Proof Theoretic Harmony With Higher-Order Rules

(Plenarvortrag, Englisch, Ort: HS 101)

ogical inferentialism is the idea that the meaning of a logical connective is determined by the inference rules that govern its use. Proof theoretic semantics attempts to make this idea precise in a proof theoretic framework, using for example natural deduction or sequent calculus rules. Since Prior's infamous connective tonk much of proof theoretic semantics have been occupied with formal (anti-tonk) conditions which rule out ill-behaved connectives (e.g. conservativeness, harmony). Common between them is that inference rules only succeed in determining the meaning of a connective only if the proof theoretic conditions are fulfilled. On the traditional account, however, such conditions are insensitive to substructural dimensions of proof theory, e.g. the distinction between additive and multiplicative connectives. We argue that proof theoretic semantics ought to have the resources to attribute different meanings to substructurally distinct connectives. Subsequently we show how to develop a notion of proof theoretic harmony that preserves substructural distinctions from introduction to elimination rules.
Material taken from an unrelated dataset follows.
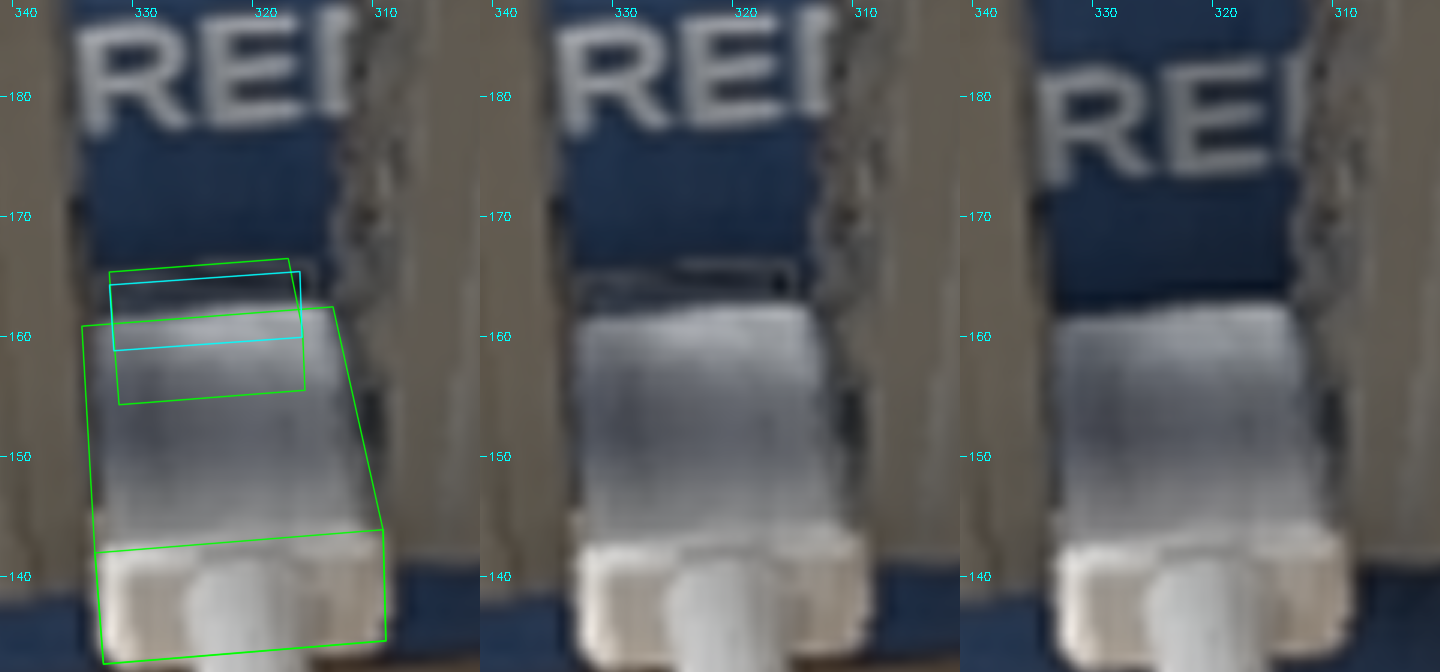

Chair: Albert J.J. Anglberger

Zeit: 09:00-10:30, 13. September 2013 (Freitag)

Ort: HS 101

Ole T. Hjortland

(MCMP, LMU Munich, Deutschland)

Ole T. Hjortland is Assistant Professor at the Chair of Logic and Philosophy of Language, at the Ludwig-Maximilians-Universität (LMU Munich). He is a researcher in the Munich Center for Mathematical Philosophy. Before that he was a Postdoctoral Research Fellow in the Arché Research Centre, University of St Andrews. His work is mainly on the philosophy of logic and mathematical logic, but also extends to epistemology and philosophy of language. Recent publications: "Speech acts, categoricity, and the meanings of logical connectives", Notre Dame Journal of Formal Logic, 2013 and "Logical Pluralism, Meaning Variance, and Verbal Disputes", Australasian Journal of Philosophy, 2013. For more information about Ole T. Hjortland see website1 & website2!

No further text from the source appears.